ホラー映画としては、私が好きな「ジワジワくる」タイプかなと。呪怨や着信アリのように、悪霊や怪異の直接的な描写やビックリ演出で怖がらせるのではなく、雰囲気や見え隠れする霊的存在、恐怖を予感させる描き方が特徴的です。特に先述したような「生理的な嫌悪感」が非常によく表現されています。予告でも見ることができる、かの有名な「蛇口から髪の毛が出てくるシーン」はその真骨頂ですね。
大々的な恐怖演出はクライマックスシーンくらいでしょうか。監視カメラに映る少女の霊や、エレベーターの小窓から誰もいないはずの家のドアが開くシーンなど、細々とした恐怖のほうが秀逸で、最終局面は蛇足感があります。
蛇足とは言いつつ、実際に霊が襲ってくるシーンについては、驚くほど直接的な表現となっています。この直前の黒木瞳が娘と霊を取り違えるシーンが非常によくできており、このシーンのためにこの映画を見てもいいんじゃないかと思います。流石に言い過ぎかな。
予告の最後の霊障のシーン、予告では怖かったのですが、本編を見た時はめちゃくちゃに笑ってしまいました。
貯水タンクの内側から張手をして手形がつくとかお前はエドモンド本田か範馬勇次郎なのかと。なんでホラー作品の霊って大概馬鹿力なんですかね。幼女が金属に張手で手形をつけるとかカカロットならワクワクするやつです。
最終的な主題は家族愛と多くの方が評しているように、ラストシーンは涙腺にくるものがあります。
それにしても当時の黒木瞳がめちゃくちゃ綺麗、いや今も綺麗なんだけど。
個人的に最もポイントが高いのは若き日の水川あさみが出演していることですね。大ファンなんです。
二本目「来る」
2018年公開
原作:澤村伊智
監督:中島哲也
いつ怪異が「来る」のかという点、相手の姿が見えない恐怖については及第点。
中盤のテンポの良さとスリリングな展開は良かったです。
この「来る」での敵はスピード感があるのがおもしろいと思いました。

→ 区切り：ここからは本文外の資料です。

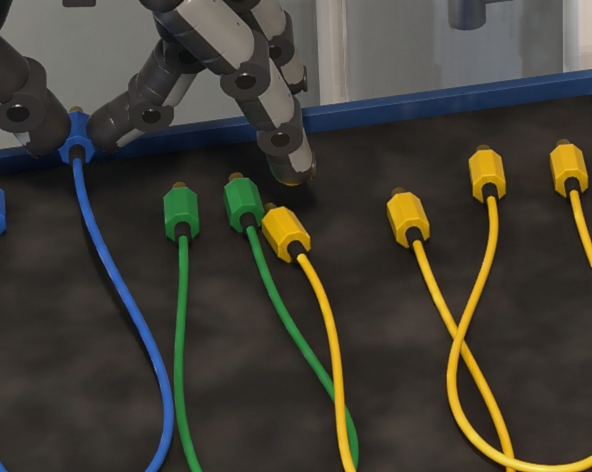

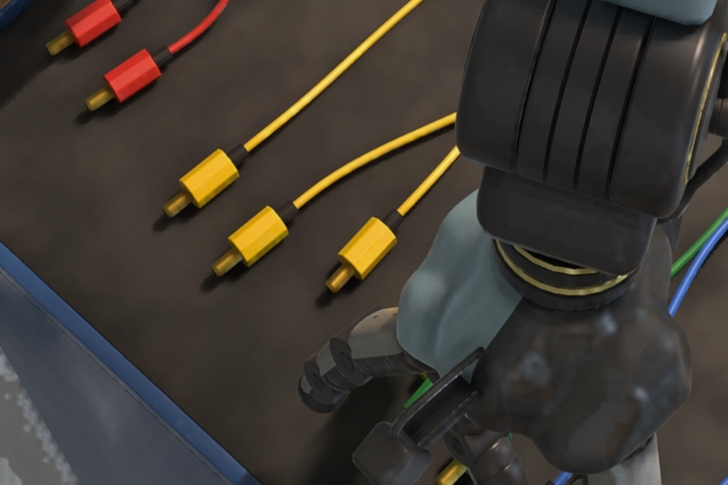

再三にわたって引き合いに出しますが「呪怨」の伽椰子に代表されるJホラーの悪霊は、姿を晒しつつも一番怖いと感じるタイミングで狩りにくるいやらしさや、ネットリとした追い詰めを展開して主人公の関係者を襲っていきますが、この作品ではとりあえず目についたやつから手当たり次第に傷つけにきてくれる感じが後半から顕著になっていきます。呪い殺す、祟り殺すとはまた違ってて、鮮血飛び散る物理攻撃を中心としてくれるのが珍しくていいですね。ペルソナシリーズでいうところの斬撃系の攻撃を惜しげもなく披露してくれます。
無差別さもなかなかで、「その人殺す必要あった?」って思えてしまうことまであります。終盤の看護師さんに関しては気の毒というほかない。
襲われてかろうじて助かった人間が後に陥る「喉が乾いてしょうがない」症状や、怪異の正体などは最後まで説明がなく、他にも「なぜ」と問いたくなる場面が多かったのが残念でしたが、劇中「『どうして』ではなく『どうするか』の問題」といった発言があったので「どうして」は考えずに見ろというところでしょうか。作り込みが甘いって言うのは野暮ですかね。
ラストは派手な異能バトルものになるので、そういうのが好きな人は楽しめると思います。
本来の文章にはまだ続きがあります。